Bunker Grades Spot Prices Reach New Highs


  • Marine fuel 0.5%S soars March 1 to highest all-time levels across the region
  • Other bunker grades revisit 2013-2015 values

A recent news article published in the Platts states that spot prices for all bunker grades in Latin America reach new record highs.

Spot pricing for bunker fuels

Spot pricing for bunker fuels in Latin America soared to record highs March 1 for marine fuel 0.5%S following steep increases in global energy as the fallout of Russian invasion of Ukraine deepened.

In several ports in the region, the two other bunker grades, marine gasoil and high sulfur IFO 380, climbed to levels not seen since 2013-2015, and in the case of the high sulfur bunker in Cartagena, its strongest value in almost a decade.

Ex-wharf 0.5%S in Balboa jumped $43 to $816/mt March 1 in a day with strong liquidity.

“Tight avails, better margins, let’s see how March evolves and hopefully temperatures will cool down in Europe,” a bunker source said.

Marine gasoil in the port shot up $53 to $985/mt, while high sulfur IFO 380 rose $22 to $620/mt.

As in all the other ports assessed in the region, the 0.5% spot price in Balboa was the highest since this fuel started to be the most wildly used bunker in international shipping with the implementation in January 2020 of the International Maritime Organization rules on maximum sulfur content for marine fuels.

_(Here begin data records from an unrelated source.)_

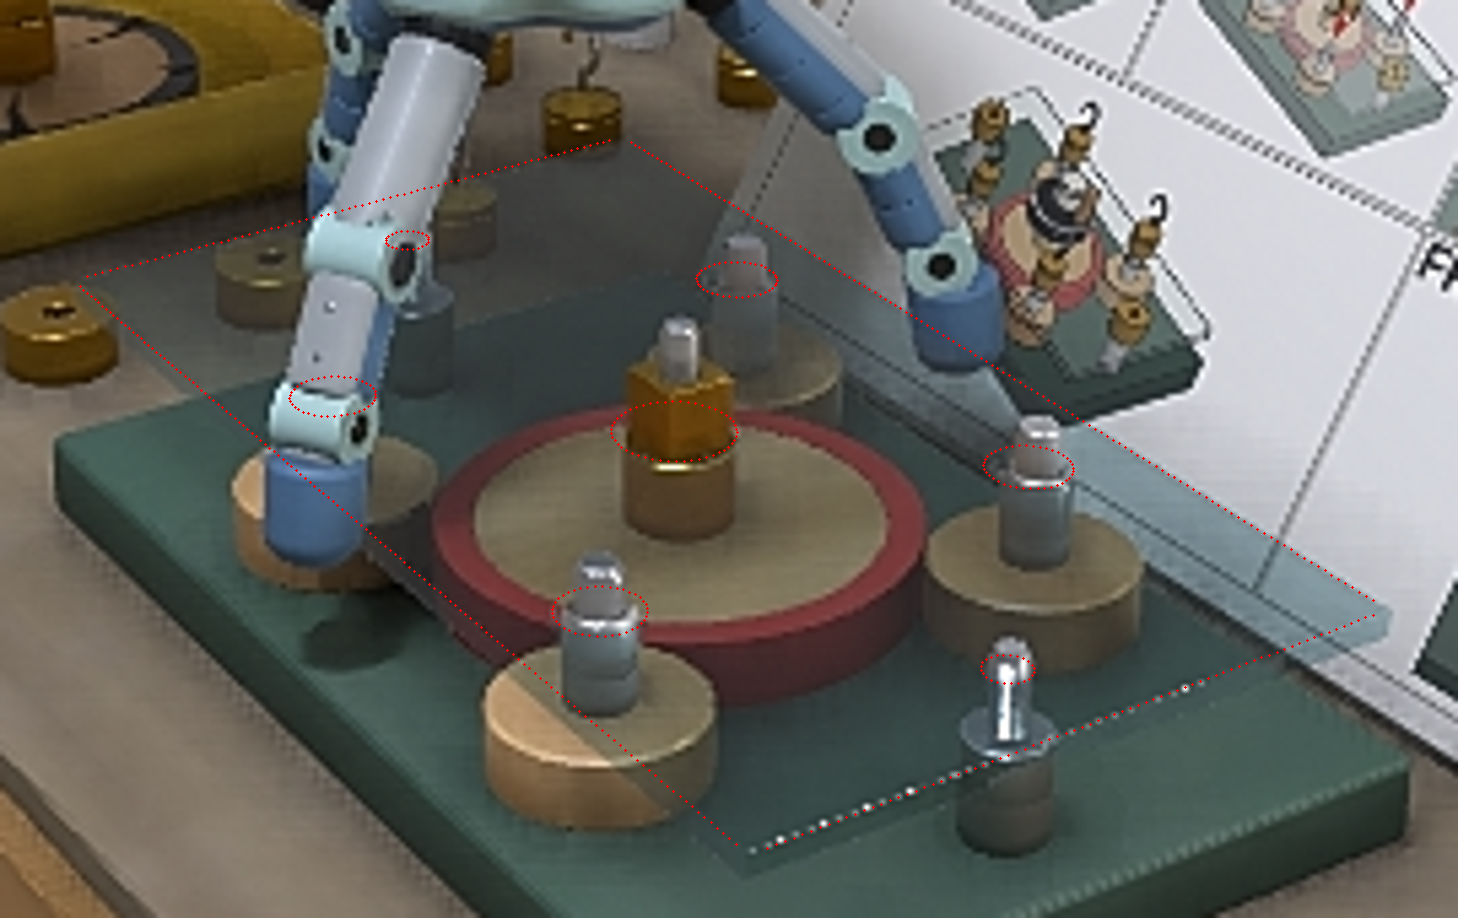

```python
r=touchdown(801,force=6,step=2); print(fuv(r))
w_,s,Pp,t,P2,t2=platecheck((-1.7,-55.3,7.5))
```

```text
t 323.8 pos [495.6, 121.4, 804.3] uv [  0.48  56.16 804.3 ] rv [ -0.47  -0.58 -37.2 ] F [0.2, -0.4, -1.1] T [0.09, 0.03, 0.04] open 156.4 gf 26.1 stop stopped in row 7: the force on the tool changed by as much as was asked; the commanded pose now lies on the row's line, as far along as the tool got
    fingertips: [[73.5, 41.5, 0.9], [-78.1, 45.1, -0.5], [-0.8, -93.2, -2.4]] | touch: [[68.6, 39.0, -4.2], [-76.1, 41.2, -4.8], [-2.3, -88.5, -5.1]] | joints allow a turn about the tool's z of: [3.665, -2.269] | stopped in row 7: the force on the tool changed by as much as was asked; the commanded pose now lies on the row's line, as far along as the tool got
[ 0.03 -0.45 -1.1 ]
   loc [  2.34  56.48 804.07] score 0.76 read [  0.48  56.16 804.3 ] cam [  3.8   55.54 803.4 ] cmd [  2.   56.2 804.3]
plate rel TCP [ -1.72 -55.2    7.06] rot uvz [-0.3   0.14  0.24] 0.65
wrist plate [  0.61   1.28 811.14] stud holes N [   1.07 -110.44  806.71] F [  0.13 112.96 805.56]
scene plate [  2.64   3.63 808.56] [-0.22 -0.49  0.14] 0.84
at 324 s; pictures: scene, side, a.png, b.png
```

Extraordinary jump in values

The extraordinary jump in values seen March 1 can be exemplified by the fact that the previous highest price for 0.5%S in Balboa is $16 below the level seen March 1, an assessment of $789/mt on Feb. 24. Other ports showed the same pattern, as previous highest values were $16-$65 below March 1 assessments.

Marine gasoil in Balboa was only seen higher on Sept. 5, 2014, when it was assessed at $986/mt.

The previous highest price for the high sulfur bunker in the Panamanian port was registered on Feb. 2 at $632/mt, as the fuel has been talked tight in the port, but values in the $620s were previously only seen in June 2014.

“Some people are holding [fuel purchases] until tomorrow, which in my opinion is a bad idea. Market is poised to continue rising, plus it is very tight in avails for high sulfur fuel oil and VLSFO [0.5%S],” a market source said about the Panamanian port.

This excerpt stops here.